A skirmish is won; the point is lost. The plate didn't matter — for people who hated the gift shop, this article of grief kitsch served as a stand-in for their disgust at the way the 9/11 Memorial has been commercialized. They hate the $24 admission fee. They don't want a gift shop at all.
"Once the public starts coming in, you learn so much," memorial foundation president Joe Daniels told The Wall Street Journal. "We in no way presume to get everything right. We will accept that criticism, absolutely." He also said that "the shop is needed to help support the museum's operations, and many visitors want to take home a book or keepsake to remember their experience."

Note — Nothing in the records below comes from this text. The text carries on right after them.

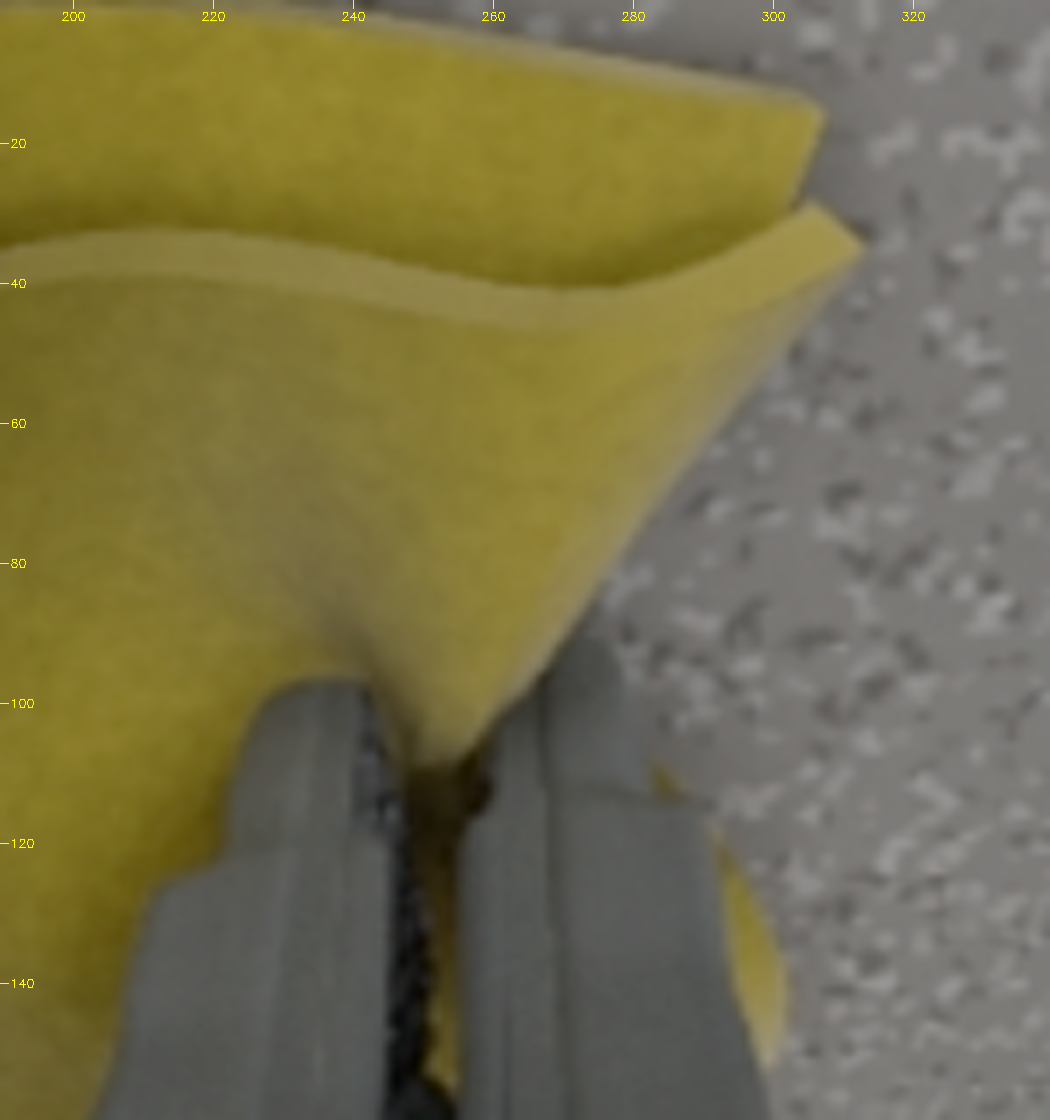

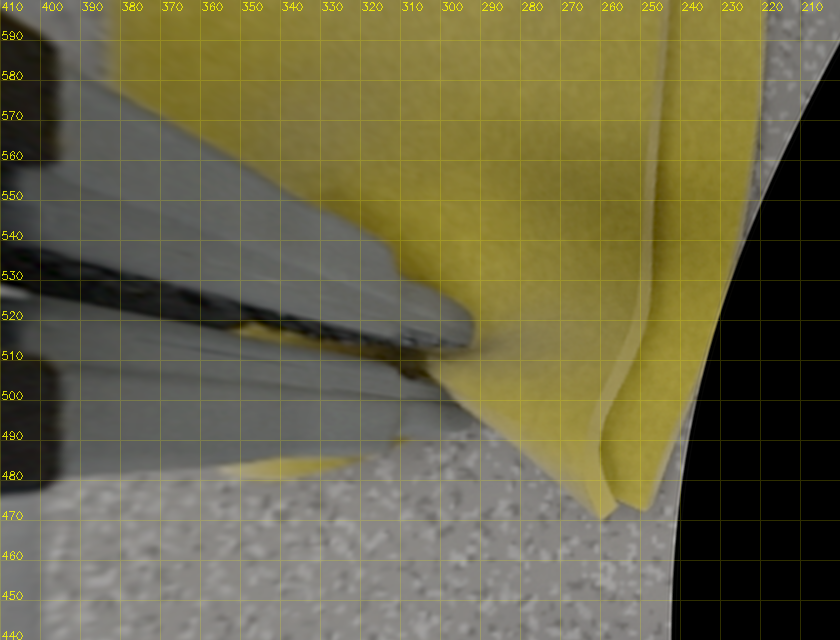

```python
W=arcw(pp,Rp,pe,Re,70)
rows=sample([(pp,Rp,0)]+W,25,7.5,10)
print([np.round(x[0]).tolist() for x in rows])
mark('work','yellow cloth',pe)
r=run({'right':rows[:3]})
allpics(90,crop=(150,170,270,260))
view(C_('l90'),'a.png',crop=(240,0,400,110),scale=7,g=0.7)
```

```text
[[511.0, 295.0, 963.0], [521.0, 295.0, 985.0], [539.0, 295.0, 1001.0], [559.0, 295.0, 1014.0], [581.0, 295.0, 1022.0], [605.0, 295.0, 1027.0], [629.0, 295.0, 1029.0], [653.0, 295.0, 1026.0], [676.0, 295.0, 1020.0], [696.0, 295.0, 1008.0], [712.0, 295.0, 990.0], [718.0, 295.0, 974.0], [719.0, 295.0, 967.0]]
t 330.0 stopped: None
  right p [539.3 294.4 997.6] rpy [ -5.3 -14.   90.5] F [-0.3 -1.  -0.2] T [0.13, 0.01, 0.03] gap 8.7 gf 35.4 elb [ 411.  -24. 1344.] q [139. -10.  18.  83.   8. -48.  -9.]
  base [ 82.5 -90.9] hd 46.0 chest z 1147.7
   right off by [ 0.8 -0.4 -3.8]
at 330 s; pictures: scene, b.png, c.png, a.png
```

Daniels knows his stuff. Only 33% of Americans are against the gift shop and just 48% say they're against 9/11-branded swag. (If you're one of the 67%/52% who don't have a problem with this stuff, let's totally not hang out.)
Until Twitter rage delivers more real-world terror in the hearts of the suits at the 9/11 Memorial Foundation, the half of us who oppose the CafePress-ification of 9/11 at Ground Zero will have to settle for the demise of the cheese plate.
Which will no doubt become highly sought after on eBay.